Low first-flush yields often come down to inoculation rate (too little spawn), poor substrate nutrition, or humidity dropping too low during pinning. For shiitake blocks, maintaining 85 to 95% relative humidity during fruiting is critical and usually requires either a humidity tent, regular misting, or a humidity controller if you are using a grow tent. For button mushrooms, a thin or improperly prepared casing layer is one of the most frequent reasons for small flushes. After a first flush, allow the substrate to rest for 1 to 2 weeks, rehydrate if needed, and it should produce a second and sometimes third flush with diminishing returns.

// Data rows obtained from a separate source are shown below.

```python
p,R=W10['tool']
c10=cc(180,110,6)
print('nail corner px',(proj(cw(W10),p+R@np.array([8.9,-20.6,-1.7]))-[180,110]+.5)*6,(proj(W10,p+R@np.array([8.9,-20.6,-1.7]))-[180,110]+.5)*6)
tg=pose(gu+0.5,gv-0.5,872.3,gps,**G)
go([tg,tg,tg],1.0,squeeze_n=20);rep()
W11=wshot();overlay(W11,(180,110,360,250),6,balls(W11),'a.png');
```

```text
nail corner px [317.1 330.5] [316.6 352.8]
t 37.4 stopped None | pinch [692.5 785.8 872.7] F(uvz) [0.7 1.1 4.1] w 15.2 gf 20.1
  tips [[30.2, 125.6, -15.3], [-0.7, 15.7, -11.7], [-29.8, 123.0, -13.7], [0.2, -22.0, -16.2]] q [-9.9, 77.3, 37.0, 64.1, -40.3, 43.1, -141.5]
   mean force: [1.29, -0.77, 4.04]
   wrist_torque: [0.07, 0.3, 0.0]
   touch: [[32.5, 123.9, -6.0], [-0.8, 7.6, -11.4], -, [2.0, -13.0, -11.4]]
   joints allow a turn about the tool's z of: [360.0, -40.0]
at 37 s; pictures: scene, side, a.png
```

Your next steps after the first grow

If your first attempt produced mushrooms, even a small amount, that is a genuine success. The learning curve is real but it flattens quickly. From here, consider expanding your agar work to maintain a living culture library in the fridge (wedges of colonized agar in sealed petri dishes stay viable for months), experimenting with liquid culture to speed up grain inoculation, and trying additional species. From here, consider expanding your agar work to maintain a living culture library in the fridge (wedges of colonized agar in sealed petri dishes stay viable for months), experimenting with liquid culture to speed up grain inoculation, and trying additional species how to grow ostrich fern from spores. If you have been working with shiitake from spore prints, growing mushrooms from spore prints deserves a deeper dive since print-to-culture technique has its own nuances. This article shows the print-to-culture steps and how to avoid contamination so you can reliably grow mushrooms from spore prints <a data-article-id="591502C5-5D0A-4099-8316-9B3A139F4A07">growing mushrooms from spore prints</a>. And if you went straight to grain from a spore syringe this first time, moving to an agar-first workflow on your next grow will make a noticeable difference in contamination rates and culture quality. If you want to improve your results when using a spore syringe, learn the steps for how to grow mushroom spores from syringe before you start inoculating. If you want to push into a different (and more challenging) species, the same spore-to-agar thinking carries over to how to grow staghorns from spores.